No Monkey Business . . . Court Rules Chimps Don’t Have Human Rights
A New York Judge recently heard a case brought by an activist claiming that chimpanzees should be afforded the same legal rights as humans. Although Judge Barbara Jaffe ruled that they don’t possess any such rights, the opinion was a strange one, and it seems that she was initially inclined to grant them such rights but felt constrained by some pesky legal precedent to the contrary.
The case involved two research chimpanzees named Hercules and Leo. Lawyers for the Nonhuman Rights Project alleged that the chimps were entitled to rights that the legal system has previously recognized as applying only to humans. The lawyers asked for a writ of habeas corpus authorizing the transfer of the animals from captivity at a state university to an animal sanctuary in Florida. They argued that “because chimpanzees possess fundamental attributes of personhood in that they are demonstrably autonomous, self-aware, and self-determining and otherwise are very much like humans, ‘justice demands’ that they be granted fundamental rights of liberty and equality afforded to humans.”

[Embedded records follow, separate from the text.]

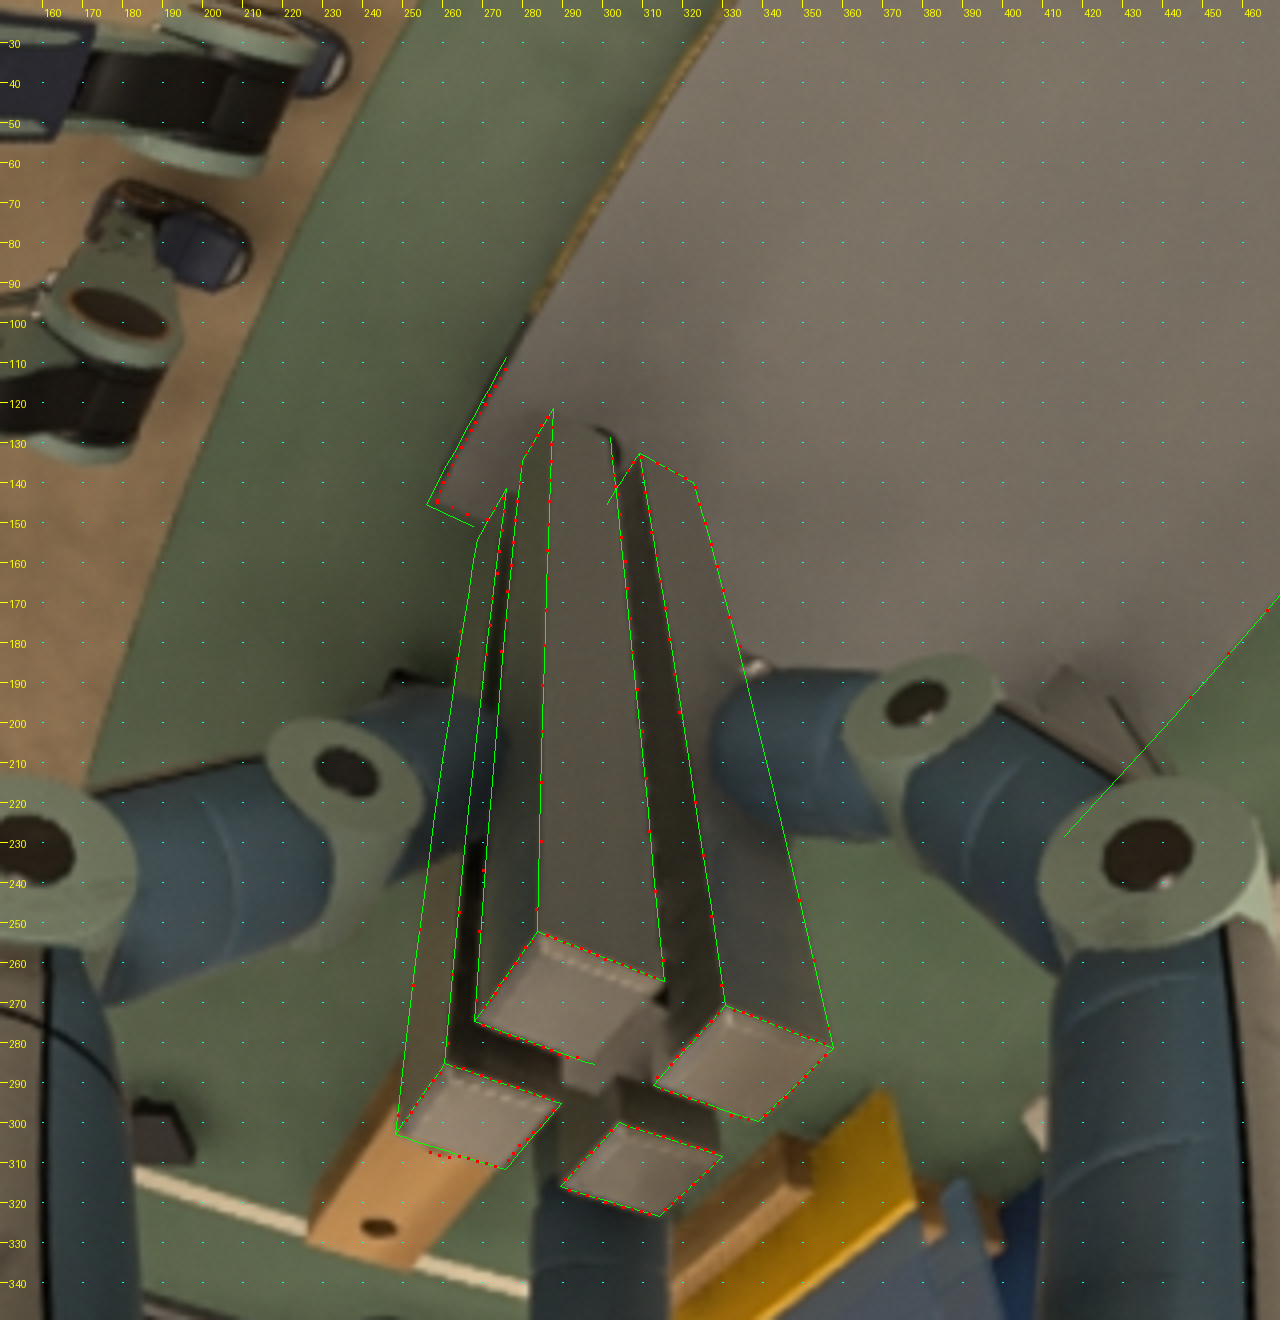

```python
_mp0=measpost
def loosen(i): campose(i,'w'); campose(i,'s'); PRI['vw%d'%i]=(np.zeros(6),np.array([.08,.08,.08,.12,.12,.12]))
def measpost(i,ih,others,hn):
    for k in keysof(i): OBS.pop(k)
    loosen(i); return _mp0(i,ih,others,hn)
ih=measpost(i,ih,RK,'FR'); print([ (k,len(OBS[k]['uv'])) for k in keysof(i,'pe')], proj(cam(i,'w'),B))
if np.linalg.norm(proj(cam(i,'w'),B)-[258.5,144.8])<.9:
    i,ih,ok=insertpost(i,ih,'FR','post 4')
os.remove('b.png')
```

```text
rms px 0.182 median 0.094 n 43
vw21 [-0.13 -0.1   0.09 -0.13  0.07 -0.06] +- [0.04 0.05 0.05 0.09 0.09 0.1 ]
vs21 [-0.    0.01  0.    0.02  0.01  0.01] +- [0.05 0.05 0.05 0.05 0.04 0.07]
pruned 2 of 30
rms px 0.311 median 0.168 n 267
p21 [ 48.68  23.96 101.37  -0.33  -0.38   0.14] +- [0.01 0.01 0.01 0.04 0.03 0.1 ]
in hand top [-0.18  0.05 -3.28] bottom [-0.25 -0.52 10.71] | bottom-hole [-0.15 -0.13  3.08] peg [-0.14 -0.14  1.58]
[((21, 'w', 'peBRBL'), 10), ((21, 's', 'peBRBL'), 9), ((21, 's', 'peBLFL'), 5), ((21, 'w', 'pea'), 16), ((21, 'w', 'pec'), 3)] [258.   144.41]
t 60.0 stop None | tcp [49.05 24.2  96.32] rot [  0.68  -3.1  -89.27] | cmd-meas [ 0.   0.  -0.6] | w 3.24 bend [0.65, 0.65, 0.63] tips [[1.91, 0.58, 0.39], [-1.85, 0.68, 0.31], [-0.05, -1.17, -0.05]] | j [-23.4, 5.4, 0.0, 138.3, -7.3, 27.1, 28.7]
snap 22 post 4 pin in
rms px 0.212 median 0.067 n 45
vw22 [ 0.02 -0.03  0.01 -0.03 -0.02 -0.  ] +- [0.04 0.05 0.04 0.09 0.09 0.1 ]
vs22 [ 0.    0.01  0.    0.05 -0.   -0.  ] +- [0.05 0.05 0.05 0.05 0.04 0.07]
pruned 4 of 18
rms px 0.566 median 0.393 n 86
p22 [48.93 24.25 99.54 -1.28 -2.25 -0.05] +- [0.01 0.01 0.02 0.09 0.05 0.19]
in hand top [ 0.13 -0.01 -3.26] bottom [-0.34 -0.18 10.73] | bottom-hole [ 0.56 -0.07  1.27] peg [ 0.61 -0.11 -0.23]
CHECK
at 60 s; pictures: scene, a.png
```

Such a grant of rights would have marked a first for a court in the United States. Ultimately, the judge concluded that she was bound by an earlier ruling by a New York appellate court that held that chimps are not entitled to legal person status because of their inability to take on duties or responsibilities. However, Judge Jaffe suggested that the legal system was evolving on the issue just as it did in the debate over gay marriage. In so doing, she cited a handful of cases granting narrowly expanded rights to animals and stated that this was ultimately question of public policy.